The researchers knew they would have to account for geography to get a better picture of how the family tree converges as it reaches deeper into the past. They decided to build a massive computer simulation that would essentially re-enact the history of humanity as people were born, moved from one place to another, reproduced and died.

Rohde created a program that put an initial population on a map of the world at some date in the past, ranging from 7,000 to 20,000 years ago. Then the program allowed those initial inhabitants to go about their business. He allowed them to expand in number according to accepted estimates of past population growth, but had to cap the expansion at 55 million people due to computing limitations. Although unrealistic in some respects -- 55 million is a lot less than the 6.5 billion people who actually live on Earth today -- he found through trial and error that the limitation did not significantly change the outcome with regard to common ancestry.

The model also had to allow for migration based on what historians, anthropologists and archaeologists know about how frequently past populations moved both within and between continents. Rohde, Chang and Olson chose a range of migration rates, from a low level where almost nobody left their native home to a much higher one where up to 20 percent of the population reproduced in a town other than the one where they were born, and one person in 400 moved to a foreign country.

Allowing very little migration, Rohde's simulation produced a date of about 5,000 B.C. for humanity's most recent common ancestor. Assuming a higher, but still realistic, migration rate produced a shockingly recent date of around 1 A.D.

Some people even suspect that the most recent common ancestor could have lived later than that.

"A number of people have written to me making the argument that the simulations were too conservative," Rohde said.

Migration is the key. When a people have offspring far from their birthplaces, they essentially introduce their entire family lines into their adopted populations, giving their immediate offspring and all who come after them a set of ancestors from far away.

People tend to think of preindustrial societies as places where this sort of thing rarely happened, where virtually everyone lived and died within a few miles of the place where they were born.

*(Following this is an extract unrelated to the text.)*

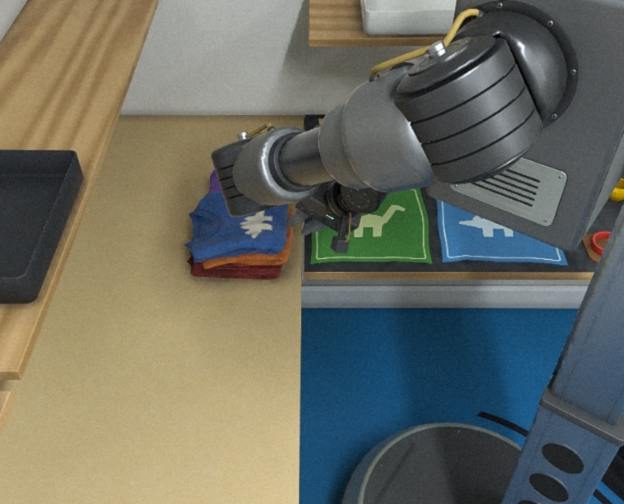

But history is full of examples that belie that notion.

Take Alexander the Great, who conquered every country between Greece and northern India, siring two sons along the way by Persian mothers. Consider Prince Abd Al-Rahman, son of a Syrian father and a Berber mother, who escaped Damascus after the overthrow of his family's dynasty and started a new one in Spain. The Vikings, the Mongols, and the Huns all traveled thousands of miles to burn, pillage and -- most pertinent to genealogical considerations -- rape more settled populations.

More peaceful people moved around as well. During the Middle Ages, the Gypsies traveled in stages from northern India to Europe. In the New World, the Navaho moved from western Canada to their current home in the American Southwest. People from East Asia fanned out into the South Pacific Islands, and Eskimos frequently traveled back and forth across the Bering Sea from Siberia to Alaska.

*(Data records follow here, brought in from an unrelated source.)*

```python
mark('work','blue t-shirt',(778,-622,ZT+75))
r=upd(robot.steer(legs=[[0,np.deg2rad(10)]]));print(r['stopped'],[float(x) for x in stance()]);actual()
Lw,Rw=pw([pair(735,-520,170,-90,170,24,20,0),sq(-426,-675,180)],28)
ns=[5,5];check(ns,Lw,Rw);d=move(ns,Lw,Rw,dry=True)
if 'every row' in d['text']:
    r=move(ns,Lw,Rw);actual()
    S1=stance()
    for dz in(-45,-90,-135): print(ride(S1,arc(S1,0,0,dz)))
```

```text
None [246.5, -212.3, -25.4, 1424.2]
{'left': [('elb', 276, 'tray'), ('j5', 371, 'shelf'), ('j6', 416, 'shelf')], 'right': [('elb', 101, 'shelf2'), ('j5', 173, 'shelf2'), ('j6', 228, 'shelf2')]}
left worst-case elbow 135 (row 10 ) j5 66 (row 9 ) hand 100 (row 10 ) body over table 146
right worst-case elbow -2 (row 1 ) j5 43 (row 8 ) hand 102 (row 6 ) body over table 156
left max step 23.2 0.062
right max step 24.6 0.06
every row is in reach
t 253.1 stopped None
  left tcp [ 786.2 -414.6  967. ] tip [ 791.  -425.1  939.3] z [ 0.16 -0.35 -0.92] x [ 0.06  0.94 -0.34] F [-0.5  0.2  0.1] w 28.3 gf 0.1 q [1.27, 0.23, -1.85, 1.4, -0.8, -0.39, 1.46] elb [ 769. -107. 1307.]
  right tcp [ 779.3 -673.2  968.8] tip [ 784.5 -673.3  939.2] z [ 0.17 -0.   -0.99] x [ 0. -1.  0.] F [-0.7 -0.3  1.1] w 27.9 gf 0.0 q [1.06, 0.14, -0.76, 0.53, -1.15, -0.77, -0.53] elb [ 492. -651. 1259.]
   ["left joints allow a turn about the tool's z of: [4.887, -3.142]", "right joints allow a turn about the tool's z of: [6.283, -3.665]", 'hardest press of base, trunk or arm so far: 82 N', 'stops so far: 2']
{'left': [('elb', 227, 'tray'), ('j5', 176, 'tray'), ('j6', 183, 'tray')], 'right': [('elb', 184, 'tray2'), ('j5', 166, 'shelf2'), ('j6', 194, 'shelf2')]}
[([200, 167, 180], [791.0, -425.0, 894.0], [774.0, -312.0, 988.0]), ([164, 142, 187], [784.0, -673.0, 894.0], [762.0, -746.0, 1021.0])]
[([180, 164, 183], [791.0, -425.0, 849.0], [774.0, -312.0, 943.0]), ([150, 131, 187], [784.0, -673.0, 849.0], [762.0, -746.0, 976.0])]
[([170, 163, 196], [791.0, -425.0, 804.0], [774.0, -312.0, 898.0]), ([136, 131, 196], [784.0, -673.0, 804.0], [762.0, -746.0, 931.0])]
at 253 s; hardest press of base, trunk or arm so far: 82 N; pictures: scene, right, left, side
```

"These genealogical networks, as they start spreading out they really have the ability to get virtually everywhere," Olson said.

Though people like to think of culture, language and religion as barriers between groups, history is full of religious conversions, intermarriages, illegitimate births and adoptions across those lines. Some historical times and places were especially active melting pots -- medieval Spain, ancient Rome and the Egypt of the pharaohs, for example.

"And the thing is, you only need one," said Mark Humphrys, an amateur anthropologist and professor of computer science at Dublin City University.

One ancestral link to another cultural group among your millions of forbears, and you share ancestors with everyone in that group. So everyone who reproduced with somebody who was born far from their own natal home -- every sailor blown off course, every young man who set off to seek his fortune, every woman who left home with a trader from a foreign land -- as long as they had children, they helped weave the tight web of brotherhood we all share.